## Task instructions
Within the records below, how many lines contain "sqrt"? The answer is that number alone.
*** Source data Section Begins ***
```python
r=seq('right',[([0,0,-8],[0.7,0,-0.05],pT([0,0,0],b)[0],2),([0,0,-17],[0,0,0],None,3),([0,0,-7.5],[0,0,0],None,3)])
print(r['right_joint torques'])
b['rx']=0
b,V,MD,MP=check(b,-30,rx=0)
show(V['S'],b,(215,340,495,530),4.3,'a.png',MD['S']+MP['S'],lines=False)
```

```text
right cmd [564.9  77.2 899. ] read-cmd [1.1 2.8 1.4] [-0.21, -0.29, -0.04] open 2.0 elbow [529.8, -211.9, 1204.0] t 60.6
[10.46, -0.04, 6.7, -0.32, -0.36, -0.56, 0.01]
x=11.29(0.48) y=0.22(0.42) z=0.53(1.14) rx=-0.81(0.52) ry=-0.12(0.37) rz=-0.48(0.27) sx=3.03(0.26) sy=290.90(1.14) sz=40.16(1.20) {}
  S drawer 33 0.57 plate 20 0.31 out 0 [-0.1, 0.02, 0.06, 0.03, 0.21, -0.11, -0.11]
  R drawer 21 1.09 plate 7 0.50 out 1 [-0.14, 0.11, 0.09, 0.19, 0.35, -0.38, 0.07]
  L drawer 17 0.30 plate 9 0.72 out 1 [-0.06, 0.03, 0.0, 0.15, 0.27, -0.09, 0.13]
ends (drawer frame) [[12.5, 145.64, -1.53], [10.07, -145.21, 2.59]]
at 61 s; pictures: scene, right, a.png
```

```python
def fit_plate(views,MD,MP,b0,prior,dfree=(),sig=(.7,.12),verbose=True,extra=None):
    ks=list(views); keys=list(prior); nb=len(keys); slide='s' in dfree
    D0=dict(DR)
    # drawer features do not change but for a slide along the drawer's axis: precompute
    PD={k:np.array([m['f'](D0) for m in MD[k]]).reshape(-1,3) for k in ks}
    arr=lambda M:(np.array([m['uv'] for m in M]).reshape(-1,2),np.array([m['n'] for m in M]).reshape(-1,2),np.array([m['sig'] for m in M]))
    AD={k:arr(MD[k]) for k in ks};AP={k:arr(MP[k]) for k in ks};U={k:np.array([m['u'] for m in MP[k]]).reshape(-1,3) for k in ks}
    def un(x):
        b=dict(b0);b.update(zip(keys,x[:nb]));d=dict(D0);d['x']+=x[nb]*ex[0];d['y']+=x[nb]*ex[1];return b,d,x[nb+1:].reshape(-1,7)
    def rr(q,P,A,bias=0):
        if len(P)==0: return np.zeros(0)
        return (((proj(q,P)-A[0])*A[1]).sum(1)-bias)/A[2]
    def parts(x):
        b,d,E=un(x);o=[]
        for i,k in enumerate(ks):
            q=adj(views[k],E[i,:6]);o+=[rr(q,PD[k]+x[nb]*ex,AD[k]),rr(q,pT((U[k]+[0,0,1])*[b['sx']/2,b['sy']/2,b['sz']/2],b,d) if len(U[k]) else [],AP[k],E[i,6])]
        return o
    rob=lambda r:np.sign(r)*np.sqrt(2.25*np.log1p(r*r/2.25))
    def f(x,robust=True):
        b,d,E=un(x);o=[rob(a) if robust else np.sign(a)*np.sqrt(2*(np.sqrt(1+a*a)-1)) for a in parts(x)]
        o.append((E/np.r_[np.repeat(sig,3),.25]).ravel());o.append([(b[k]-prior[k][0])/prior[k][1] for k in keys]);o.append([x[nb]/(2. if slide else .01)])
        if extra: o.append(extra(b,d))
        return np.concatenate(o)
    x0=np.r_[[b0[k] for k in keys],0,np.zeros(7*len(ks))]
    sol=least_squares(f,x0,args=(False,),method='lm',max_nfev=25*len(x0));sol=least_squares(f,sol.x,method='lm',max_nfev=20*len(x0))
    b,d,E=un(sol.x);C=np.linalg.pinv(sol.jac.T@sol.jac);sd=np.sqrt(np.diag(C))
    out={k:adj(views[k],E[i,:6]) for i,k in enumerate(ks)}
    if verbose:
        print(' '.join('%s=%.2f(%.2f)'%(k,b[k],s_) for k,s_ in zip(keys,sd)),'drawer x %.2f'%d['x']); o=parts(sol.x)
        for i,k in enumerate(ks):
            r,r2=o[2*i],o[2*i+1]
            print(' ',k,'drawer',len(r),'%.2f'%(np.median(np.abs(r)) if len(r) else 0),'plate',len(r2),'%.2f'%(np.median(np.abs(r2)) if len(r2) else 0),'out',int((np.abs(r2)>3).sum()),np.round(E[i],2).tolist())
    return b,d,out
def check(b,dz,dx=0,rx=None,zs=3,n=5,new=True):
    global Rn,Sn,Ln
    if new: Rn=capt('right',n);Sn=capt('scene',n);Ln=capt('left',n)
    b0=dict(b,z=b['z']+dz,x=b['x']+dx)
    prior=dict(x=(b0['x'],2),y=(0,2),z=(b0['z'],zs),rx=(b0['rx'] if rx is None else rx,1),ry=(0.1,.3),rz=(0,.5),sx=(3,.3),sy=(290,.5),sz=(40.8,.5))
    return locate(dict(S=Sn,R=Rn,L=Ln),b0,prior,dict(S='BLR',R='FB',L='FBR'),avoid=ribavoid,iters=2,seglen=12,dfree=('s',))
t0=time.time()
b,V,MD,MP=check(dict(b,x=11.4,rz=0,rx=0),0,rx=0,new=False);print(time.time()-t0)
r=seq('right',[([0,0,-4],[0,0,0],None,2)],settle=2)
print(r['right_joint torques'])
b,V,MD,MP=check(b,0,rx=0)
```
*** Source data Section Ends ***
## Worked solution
3